Schools have closed for a one-week break, paving way for a busy new academic year expected to start on July 26.
When the schools open, all learners will be in session for the first time since the Covid-19 pandemic broke out in March last year. This presents a logistical nightmare for schools, which are expected to create extra space and facilities such as desks to meet social distancing.
At the same time, education experts have cautioned about looming mental fatigue among teachers and learners, as the new academic year will only allow short breaks with long weeks of study.

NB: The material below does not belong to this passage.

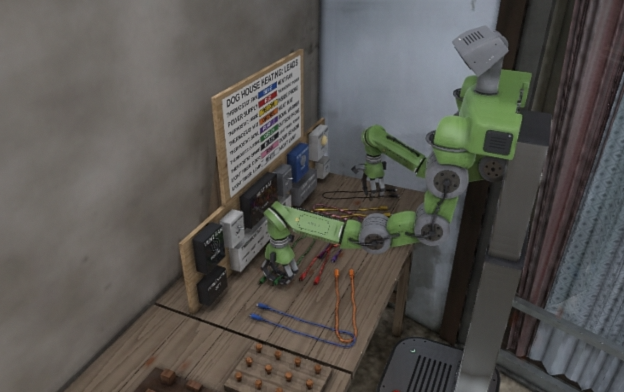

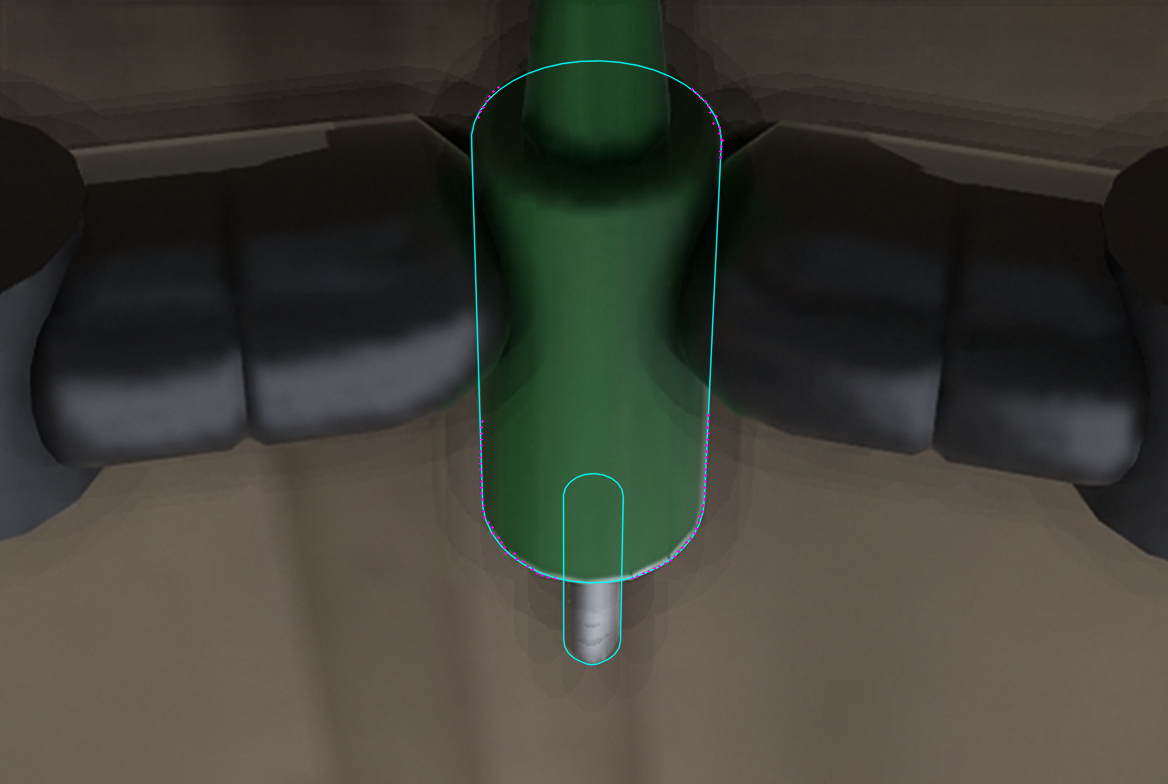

The learners are only on a one-week break between July 17 and 25. All the learners will open school for Term One in the 2021 academic year on July 26. The 10-week term will end on October 10.
The calendar further dictates that the half-term break, which previously lasted a week, will only last three days between August 26 and 29.
And after another one-week holiday between October 2 and 10, learners will return to school for the second term, which shall run from October 11 to December 23.
The Christmas holiday shall only last 10 days between December 24 and January 2, 2022. According to the calendar, third term under the 2021 academic year shall run from January 3 to March 4, with the Kenya Certificate of Primary Education (KCPE) examination scheduled for between March 7 and 10.
The Kenya Certificate of Secondary Education (KCSE) shall be administered between March 11 and April 1, bringing to a close the busy academic calendar.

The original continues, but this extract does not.